Şahsım ve yönetim kurulumuz  adına tüm meslektaşlarımızın Avukatlar Haftasını ve Avukatlar gününü kutluyor, tüm meslektaşlarımıza  başarılar diliyorum.

 

            Değerli meslektaşlarım;

 31.03.2015 tarihinde Çağlayan adliyesinde Cumhuriyet Savcımız M. Selim KİRAZ hain bir terör saldırısı sonucu hayatını kaybetmiştir.  Acımız çok büyüktür. Ülkemizin, tüm yargı camiamızın başı sağ olsun. Ülkemiz zor günler geçiriyor.
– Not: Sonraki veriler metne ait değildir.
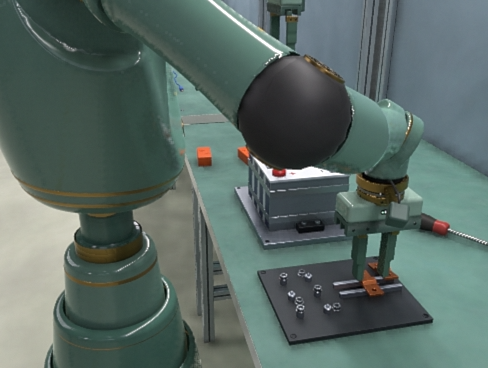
Böyle bir ortamda bize düşen birleştirici, olmak, toplumun adalete güvenmesine, aslında adaletin gerçekleşmesine katkıda bulunmak, nefret dili yerine sevgi dilini kullanmak, farklılıkların zenginliğimiz olduğu bilinciyle hareket etmektir. Avukatlar ve meslek örgütümüz olan barolar ülkemizin zor dönemlerinde daima,  barışçıl, adil  bir çözüm için her türlü sorumluluğu üstlenmişlerdir ve üstlenmeye de devam edeceklerdir.   

 

Savunma mesleğinin geçmişi insanlık tarihi kadar eskidir. Yazılı belgelerle kanıtlanan üç bin yıllık bir mesleğin mensuplarıyız. Savunma mesleğinin temsilcileri olan biz avukatları ve örgütümüz olan barolar savunma görevini en iyi şekilde yapabilmek ve  bağımsız savunmanın gücünü arttırmak için günlük siyasi kavram ve hedeflerden, kamplaşmalardan uzaklaşarak hukukun üstün değerleri etrafında birleşmeliyiz. Evrensel hukuk ilkeleri, hukukun üstünlüğü ve adalet  bizler için yegane hedeftir. Savunmanın görevini en iyi şekilde yapabilmesi ve bu bağlamda adaletin sağlanması ancak  bağımsız Türkiye Cumhuriyetinin varlığı ve ülkenin bölünmez bütünlüğünün korunması ile Atatürk İlke ve Devrimlerinin ışığında gerçekleşebilir.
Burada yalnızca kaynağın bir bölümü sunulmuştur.